There are n cities numbered from 0 to n-1. Given the array edges where edges[i] = [fromi, toi, weighti] represents a bidirectional and weighted edge between cities fromi and toi, and given the integer distanceThreshold.

Return the city with the smallest number of cities that are reachable through some path and whose distance is at most distanceThreshold, If there are multiple such cities, return the city with the greatest number.

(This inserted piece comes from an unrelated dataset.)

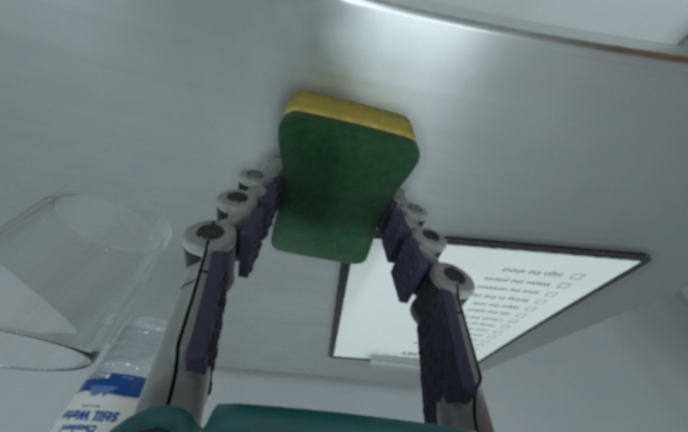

Notice that the distance of a path connecting cities i and j is equal to the sum of the edges’ weights along that path.

Examples

Example 1:

graph LR;
	0 ---|3| 1
	1 ---|1| 2
	1 ---|4| 3
	2 ---|1| 3
  
Input:
n = 4, edges =[[0,1,3],[1,2,1],[1,3,4],[2,3,1]], distanceThreshold = 4
Output:
 3
Explanation: The figure above describes the graph. 
The neighboring cities at a distanceThreshold = 4 for each city are:
City 0 -> [City 1, City 2] 
City 1 -> [City 0, City 2, City 3] 
City 2 -> [City 0, City 1, City 3] 
City 3 -> [City 1, City 2] 
Cities 0 and 3 have 2 neighboring cities at a distanceThreshold = 4, but we have to return city 3 since it has the greatest number.

Example 2:

graph LR;
	0 ---|2| 1
	0 ---|8| 4
	1 ---|3| 2
	1 ---|2| 4
	2 ---|1| 3
	3 ---|1| 4
  
Input:
n = 5, edges =[[0,1,2],[0,4,8],[1,2,3],[1,4,2],[2,3,1],[3,4,1]], distanceThreshold = 2
Output:
 0
Explanation: The figure above describes the graph. 
The neighboring cities at a distanceThreshold = 2 for each city are:
City 0 -> [City 1] 
City 1 -> [City 0, City 4] 
City 2 -> [City 3, City 4] 
City 3 -> [City 2, City 4]
City 4 -> [City 1, City 2, City 3] 
The city 0 has 1 neighboring city at a distanceThreshold = 2.

Solution

Why DFS will not work

Consider the graph with n = 6, edges =[[0,1,10],[0,2,1],[2,3,1],[1,3,1],[1,4,1],[4,5,10]], and let distanceThreshold = 20.

graph LR
	0 ---|10| 1
	0 ---|1| 2
	2 ---|1| 3
	1 ---|1| 3
	1 ---|1| 4
	4 ---|10| 5
  

Now, lets start DFS from node 0, and lets say we follow the path 0 -> 1 -> 4, then the visited set will be [0, 1, 4], but we will encounter error as distance to 5 is 21, which is more than distanceThreshold = 20. (See path below)

graph LR
	0 ---|10| 1
	0 ---|1| 2
	2 ---|1| 3
	1 ---|1| 3
	1 ---|1| 4
	4 ---|10| 5
	
linkStyle 0 stroke:gold, stroke-width:4px;
linkStyle 4 stroke:gold, stroke-width:4px;
linkStyle 5 stroke:gold, stroke-width:4px;
  
---
title: visited set
---
graph TD;
	A(0)
	B(1)
	C(2)
  

But actually, we can reach 5 if we follow the path: 0 -> 2 -> 3 -> 1 -> 4 -> 5, as now the distance will be 13, which is less than distance threshold. Look at graph below:

graph LR
	0 ---|10| 1
	0 ---|1| 2
	2 ---|1| 3
	1 ---|1| 3
	1 ---|1| 4
	4 ---|10| 5

linkStyle 1 stroke:green, stroke-width:4px
linkStyle 2 stroke:green, stroke-width:4px
linkStyle 3 stroke:green, stroke-width:4px

style 1 fill:#FF77FF
  

So, next time when we try the DFS, we go from 0 -> 2 -> 3-> 1, but as soon as we 1, we see it is already in visited set, so will never visit 5 because of that. So, DFS will not work. That is why we need Floyd Warshall Algorithm.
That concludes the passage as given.